En la mayoría de los casos de nuestra serie (87,5%) se determinó la presencia o ausencia de cadenas livianas en suero u orina, lo cual orientó al diagnóstico de AL, especialmente en los pacientes con centellograma negativo. Estas pruebas muestran una sensibilidad del 100% para identificar una proteína monoclonal en pacientes con amiloidosis AL18.
En Medicina Nuclear se han empleado varios radiotrazadores para valorar la AC19 que exploran alteraciones de la inervación simpática, la perfusión miocárdica, el metabolismo celular y el depósito de amiloide.
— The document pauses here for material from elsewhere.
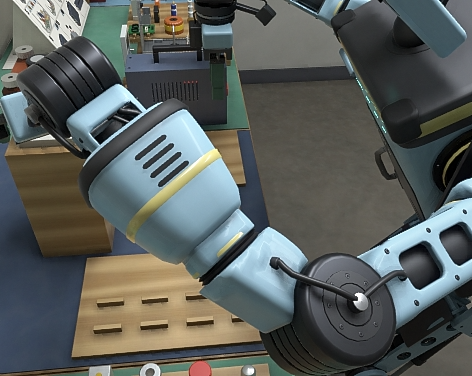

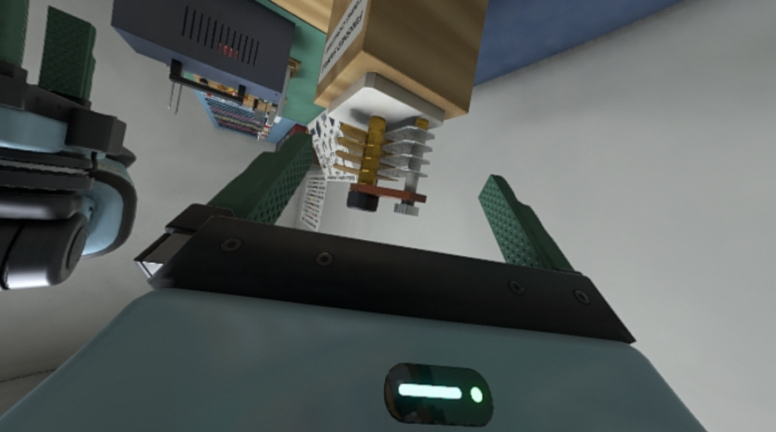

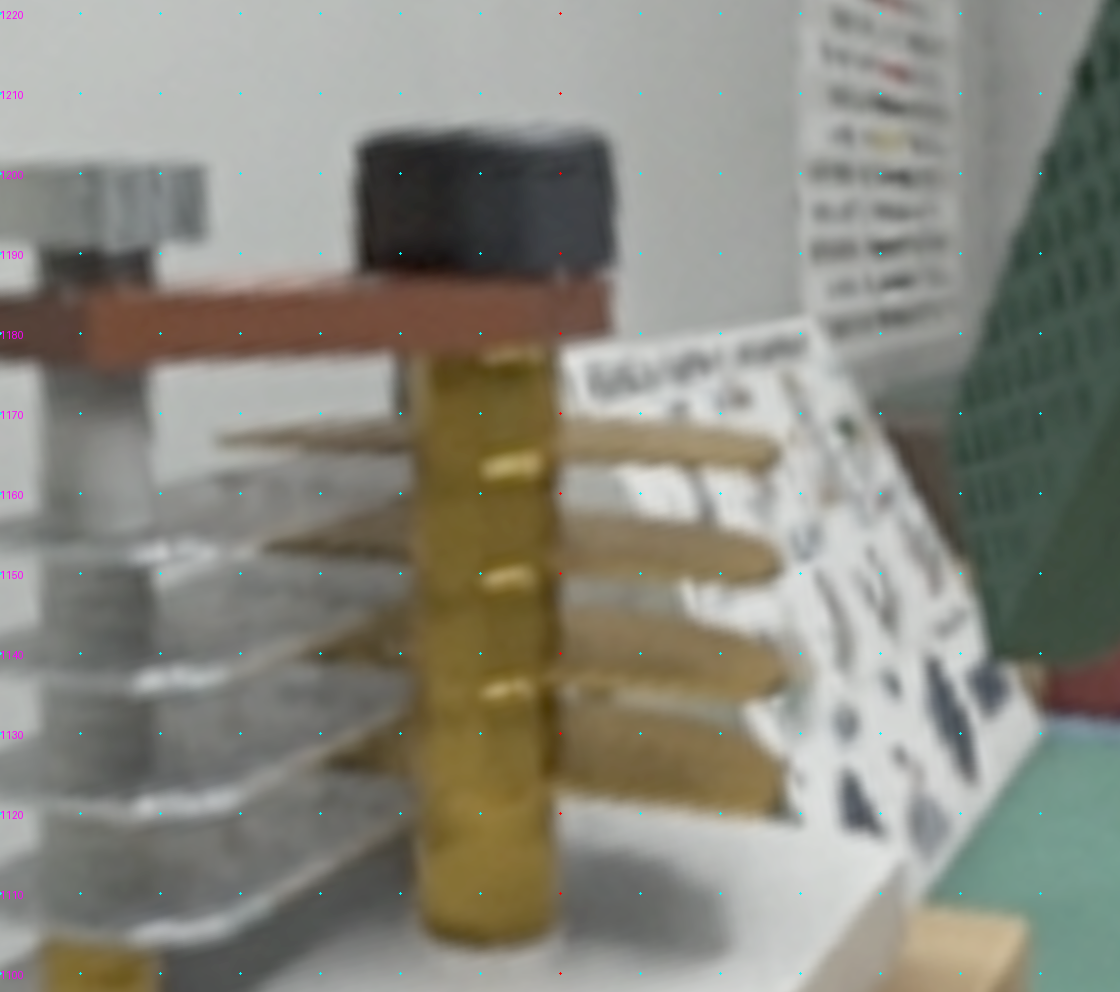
El 99mTc-PYP es un radiotrazador que tiene especial avidez por el depósito de amiloide en pacientes portadores de ATTR, estando disponible en nuestro medio a un costo razonable. El diagnóstico precoz de AC y el subtipo, hasta un año luego del inicio de los síntomas, resulta especialmente relevante, dado que se asocia a un mejor pronóstico y mortalidad sensiblemente menor a la de los pacientes con diagnóstico tardío luego de pasado un año del inicio de síntomas20.
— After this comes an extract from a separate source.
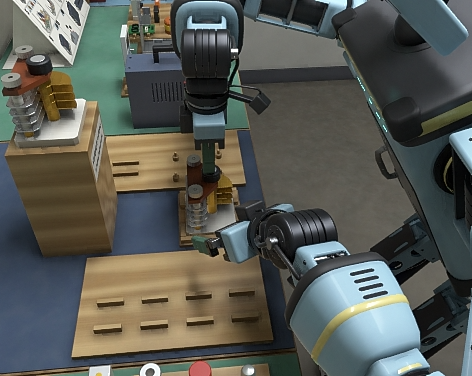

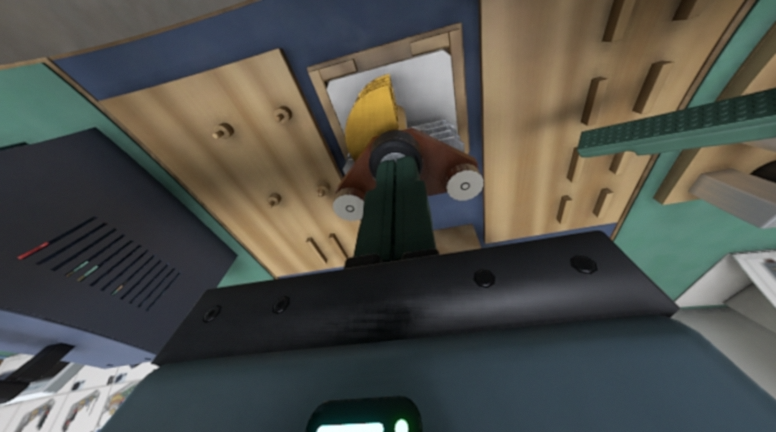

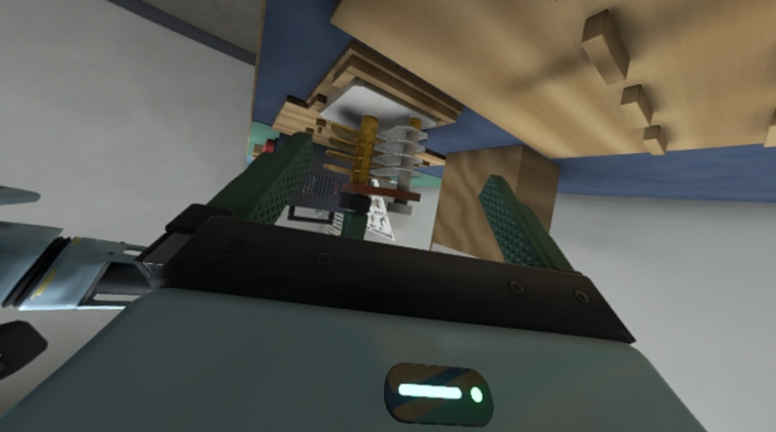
En cuanto a las limitaciones de nuestro estudio, destacamos que en un 12,5% de los casos no se evaluó la presencia de gammapatía monoclonal mediante la determinación de cadenas livianas en suero u orina, mientras que en el 50% de los pacientes no se realizó RMC. Además, no se contó con biopsia endomiocárdica para confirmar la presencia de amiloide miocárdico en ningún paciente, lo que constituye actualmente el patrón oro en el diagnóstico de AC.
Conclusiones
Los resultados de nuestra experiencia preliminar apoyan la importancia del centellograma con 99mTc-PYP en la caracterización de los pacientes con sospecha de AC por ATTR, lo cual permite confirmar el diagnóstico y así orientar las opciones terapéuticas con una herramienta mínimamente invasiva, disponible, de costo razonable y elevada precisión diagnóstica. Esta técnica se encuentra subutilizada en nuestro medio, aún cuando la información que aporta tiene implicancias relevantes en el tratamiento y el pronóstico de los pacientes con AC. La incorporación del SPECT-CT permitió determinar con mayor precisión la extensión de los sectores cardíacos afectados por el depósito de amiloide, así como descartar falsos positivos asociados al pool vascular.